Prior-guided factorization for reliable imputation of scRNA-seq data
You Wu, Li Xu, Ye Win Aung, Alex Michel Daoud

TL;DR
This paper introduces scZN, a new method for improving the accuracy of single-cell RNA sequencing data by better distinguishing true gene silencing from technical noise.
Contribution
The novel contribution is scZN, a framework using a two-state transcription model and nonnegative factorization to impute scRNA-seq data with biological interpretability.
Findings
scZN outperforms existing methods in suppressing spurious gene activation and capturing true gene expression patterns.
It improves trajectory inference in complex datasets like embryonic stem cells and mouse dentate gyrus data.
scZN effectively recovers neuroinflammation pathways in Alzheimer’s disease data.
Abstract
Single-cell RNA sequencing (scRNA-seq) provides an important means to reveal the heterogeneity and dynamic processes of tissues, organisms, and complex diseases, but technical capture loss (dropout) often obscures true biological expression, and existing imputation methods have difficulty distinguishing biological zeros (silent expression) from technical noise.

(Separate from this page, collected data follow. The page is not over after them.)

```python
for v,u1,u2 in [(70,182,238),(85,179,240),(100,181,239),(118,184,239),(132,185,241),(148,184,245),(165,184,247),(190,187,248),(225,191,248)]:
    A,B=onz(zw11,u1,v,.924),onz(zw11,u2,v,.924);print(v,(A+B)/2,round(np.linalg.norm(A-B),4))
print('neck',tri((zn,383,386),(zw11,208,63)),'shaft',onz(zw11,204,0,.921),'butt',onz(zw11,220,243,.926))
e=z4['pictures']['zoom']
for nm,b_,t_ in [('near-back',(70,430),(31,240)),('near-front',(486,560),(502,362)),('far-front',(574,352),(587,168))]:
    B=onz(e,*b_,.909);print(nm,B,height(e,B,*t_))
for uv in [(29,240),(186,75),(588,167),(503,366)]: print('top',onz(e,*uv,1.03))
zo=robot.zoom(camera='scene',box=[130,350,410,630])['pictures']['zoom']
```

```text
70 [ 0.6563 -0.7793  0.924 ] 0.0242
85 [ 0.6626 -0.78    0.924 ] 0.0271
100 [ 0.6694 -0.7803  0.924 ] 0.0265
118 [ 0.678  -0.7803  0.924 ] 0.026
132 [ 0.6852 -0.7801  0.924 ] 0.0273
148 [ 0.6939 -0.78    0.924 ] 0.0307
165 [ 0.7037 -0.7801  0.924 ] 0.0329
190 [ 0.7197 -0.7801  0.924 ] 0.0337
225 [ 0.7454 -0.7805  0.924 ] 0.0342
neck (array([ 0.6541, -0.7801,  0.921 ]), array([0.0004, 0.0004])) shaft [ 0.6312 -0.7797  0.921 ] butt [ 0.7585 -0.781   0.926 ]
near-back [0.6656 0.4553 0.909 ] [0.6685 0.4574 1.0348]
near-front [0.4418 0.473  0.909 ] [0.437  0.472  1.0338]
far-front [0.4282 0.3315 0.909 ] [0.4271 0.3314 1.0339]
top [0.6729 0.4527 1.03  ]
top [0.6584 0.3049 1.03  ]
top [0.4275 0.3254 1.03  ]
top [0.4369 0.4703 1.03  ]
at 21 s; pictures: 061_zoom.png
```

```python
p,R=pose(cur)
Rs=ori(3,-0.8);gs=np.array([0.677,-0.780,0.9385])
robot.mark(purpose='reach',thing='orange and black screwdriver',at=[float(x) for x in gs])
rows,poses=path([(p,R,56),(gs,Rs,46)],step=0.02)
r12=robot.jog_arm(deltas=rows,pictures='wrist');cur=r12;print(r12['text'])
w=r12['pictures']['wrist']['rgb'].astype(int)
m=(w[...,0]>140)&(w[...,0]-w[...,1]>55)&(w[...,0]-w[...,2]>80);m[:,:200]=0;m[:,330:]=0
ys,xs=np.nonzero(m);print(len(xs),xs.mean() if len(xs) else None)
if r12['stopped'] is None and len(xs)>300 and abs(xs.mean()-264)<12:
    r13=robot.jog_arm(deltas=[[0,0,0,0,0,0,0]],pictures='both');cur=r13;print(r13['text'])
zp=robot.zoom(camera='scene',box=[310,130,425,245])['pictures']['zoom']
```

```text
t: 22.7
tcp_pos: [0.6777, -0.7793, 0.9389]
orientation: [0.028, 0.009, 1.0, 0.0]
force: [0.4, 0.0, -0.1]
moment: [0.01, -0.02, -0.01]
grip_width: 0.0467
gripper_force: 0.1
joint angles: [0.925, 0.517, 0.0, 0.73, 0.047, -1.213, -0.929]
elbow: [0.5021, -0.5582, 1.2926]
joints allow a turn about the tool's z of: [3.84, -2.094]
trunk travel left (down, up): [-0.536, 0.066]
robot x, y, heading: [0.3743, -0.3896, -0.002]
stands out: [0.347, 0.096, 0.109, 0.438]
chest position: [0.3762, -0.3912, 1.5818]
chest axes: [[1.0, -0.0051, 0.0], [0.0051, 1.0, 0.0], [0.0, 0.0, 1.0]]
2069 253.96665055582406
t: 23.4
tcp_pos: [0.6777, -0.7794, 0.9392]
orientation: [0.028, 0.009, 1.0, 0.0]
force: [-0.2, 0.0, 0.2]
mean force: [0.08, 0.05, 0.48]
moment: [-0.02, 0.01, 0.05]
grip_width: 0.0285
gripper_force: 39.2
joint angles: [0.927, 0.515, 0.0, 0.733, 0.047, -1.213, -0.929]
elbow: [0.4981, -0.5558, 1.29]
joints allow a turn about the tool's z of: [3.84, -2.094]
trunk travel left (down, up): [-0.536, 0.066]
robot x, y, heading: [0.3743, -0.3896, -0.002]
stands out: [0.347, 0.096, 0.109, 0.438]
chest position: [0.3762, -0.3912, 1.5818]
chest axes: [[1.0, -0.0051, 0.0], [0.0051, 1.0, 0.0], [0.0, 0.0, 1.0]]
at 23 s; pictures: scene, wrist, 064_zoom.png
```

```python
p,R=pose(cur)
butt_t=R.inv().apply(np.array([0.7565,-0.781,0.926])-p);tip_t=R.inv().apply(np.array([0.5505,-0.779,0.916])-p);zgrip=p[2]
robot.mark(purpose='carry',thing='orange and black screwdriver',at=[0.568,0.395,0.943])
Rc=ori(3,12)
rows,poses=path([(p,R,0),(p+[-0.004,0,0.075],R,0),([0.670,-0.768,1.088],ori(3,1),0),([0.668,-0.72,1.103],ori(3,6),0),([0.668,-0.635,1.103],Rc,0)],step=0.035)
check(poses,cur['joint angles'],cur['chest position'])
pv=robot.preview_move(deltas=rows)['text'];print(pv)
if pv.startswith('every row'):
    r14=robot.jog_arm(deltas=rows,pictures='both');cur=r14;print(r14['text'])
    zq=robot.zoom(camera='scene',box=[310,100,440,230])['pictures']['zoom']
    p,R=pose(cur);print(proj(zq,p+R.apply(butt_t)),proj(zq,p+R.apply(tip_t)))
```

To address this, we propose the imputation framework scZN. scZN assumes that the observed scRNA-seq data arise from a combination of RNA’s two-state transcription process and dropout, and formulates imputation as nonnegative factorization: decomposing the raw count matrix into two interpretable nonnegative factors, performing learning and optimization under constraints from prior knowledge and multiple regularizations, thereby reconstructing the cellular expression landscape. Experiments show that scZN can capture the true…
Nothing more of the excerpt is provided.